9/2/2008

Google offers video-sharing for businesses

Filed under: — Aviran Mordo

Google Inc is adding YouTube-like video communications features to its business application suite, looking to make video-sharing among office workers as easy as trading e-mails or instant messages.

Unlike YouTube, which is aimed at consumers, Google Video for business is designed to be shared among designated users within an organization’s own Web domain, protecting executive speeches, product training, sales meetings or other employee video messages from unauthorized disclosure outside the company.

Google Video for business is being incorporated into the Internet search leader’s Google Apps Premier Edition, which costs $50 a user for year for a package of business software, e-mail, scheduling and Web site design capabilities.

“What YouTube did in the consumer world, Google Video for business is going to do in the enterprise,” said Matthew Glotzbach, product management director of Google’s Enterprise division, the unit responsible for Google Apps.
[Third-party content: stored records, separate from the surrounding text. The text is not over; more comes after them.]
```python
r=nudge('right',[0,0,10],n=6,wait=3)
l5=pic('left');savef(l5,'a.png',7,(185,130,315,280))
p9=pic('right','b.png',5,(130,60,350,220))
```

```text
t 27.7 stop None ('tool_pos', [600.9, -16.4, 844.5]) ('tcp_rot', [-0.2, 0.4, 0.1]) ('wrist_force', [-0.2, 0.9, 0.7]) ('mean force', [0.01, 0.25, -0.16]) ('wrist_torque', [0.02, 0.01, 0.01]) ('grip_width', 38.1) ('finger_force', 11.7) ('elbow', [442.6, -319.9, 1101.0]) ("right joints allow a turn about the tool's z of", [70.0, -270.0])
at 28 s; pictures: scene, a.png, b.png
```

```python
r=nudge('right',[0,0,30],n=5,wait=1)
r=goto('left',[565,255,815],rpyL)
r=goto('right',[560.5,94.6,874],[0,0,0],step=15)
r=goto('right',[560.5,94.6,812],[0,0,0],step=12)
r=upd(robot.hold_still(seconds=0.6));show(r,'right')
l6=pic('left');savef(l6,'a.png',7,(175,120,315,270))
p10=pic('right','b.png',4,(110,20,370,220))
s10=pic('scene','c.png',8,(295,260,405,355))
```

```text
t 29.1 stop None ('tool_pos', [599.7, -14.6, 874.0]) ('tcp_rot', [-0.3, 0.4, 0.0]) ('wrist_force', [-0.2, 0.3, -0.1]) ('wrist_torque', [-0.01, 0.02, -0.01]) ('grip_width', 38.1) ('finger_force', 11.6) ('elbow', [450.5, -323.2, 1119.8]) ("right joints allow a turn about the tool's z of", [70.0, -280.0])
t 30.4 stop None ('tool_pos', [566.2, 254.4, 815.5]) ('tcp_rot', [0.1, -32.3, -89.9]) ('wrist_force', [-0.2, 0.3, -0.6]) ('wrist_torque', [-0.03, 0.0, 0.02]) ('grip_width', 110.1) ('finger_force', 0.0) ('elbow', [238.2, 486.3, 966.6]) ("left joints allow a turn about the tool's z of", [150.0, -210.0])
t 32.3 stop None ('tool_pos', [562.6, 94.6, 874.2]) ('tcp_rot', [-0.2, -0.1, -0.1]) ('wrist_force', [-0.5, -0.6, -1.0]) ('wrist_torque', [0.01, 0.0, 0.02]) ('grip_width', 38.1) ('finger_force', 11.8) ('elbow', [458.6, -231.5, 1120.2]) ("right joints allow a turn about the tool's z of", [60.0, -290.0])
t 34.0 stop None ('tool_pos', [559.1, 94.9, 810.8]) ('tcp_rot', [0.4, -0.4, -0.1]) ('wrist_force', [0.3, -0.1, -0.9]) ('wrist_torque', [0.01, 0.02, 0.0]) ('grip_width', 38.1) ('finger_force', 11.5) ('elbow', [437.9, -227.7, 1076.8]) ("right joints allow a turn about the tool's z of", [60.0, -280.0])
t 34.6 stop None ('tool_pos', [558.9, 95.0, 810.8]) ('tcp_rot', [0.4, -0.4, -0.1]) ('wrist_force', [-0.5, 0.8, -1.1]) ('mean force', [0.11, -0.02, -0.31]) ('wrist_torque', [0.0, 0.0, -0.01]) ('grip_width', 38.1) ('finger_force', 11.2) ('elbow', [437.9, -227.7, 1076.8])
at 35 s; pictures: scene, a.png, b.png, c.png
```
From Septr 8, educational users of Google Apps can try out the service free for six months and will be charged $10 a user to continue using video afterward.

Unlike videoconferencing services that require specialized hardware and software installations in offices, Google Video for business users can simply trade Web site addresses to view videos as the videos are delivered from Google computers.

Google set to introduce its own Web browser

Filed under: — Aviran Mordo

Google Inc is set to introduce on Tuesday a new Web browser designed to more quickly handle video-rich or other complex Web programs, posing a challenge to browsers designed originally to handle text and graphics.

Google officials confirmed news of long-rumored plans to offer its own Web browsing software, entitled Google Chrome, in a company blog post after it mistakenly mailed details of the plan to a Google-watching blog, called Blogoscoped.com.

The company statement calls the move “a fresh take on the browser” and said it will be introducing a public trial of the Web browser for Microsoft Corp Windows users on Tuesday.

The Internet search leader is also working on versions for Apple Macintosh users and for Linux devices, it said.

Chrome organizes information into tabbed pages. Web programs can be launched in their own dedicated windows. It also offers a variety of features to make the browser more stable and secure, according to the comic book guide.

Among Chrome’s features is a special privacy mode that lets users create an “incognito” window where “nothing that occurs in that window is ever logged on your computer.” This is a read-only feature with access to one’s bookmarks of favorite sites.

Once available for testing on Tuesday, the browser can be downloaded at www.google.com/chrome/.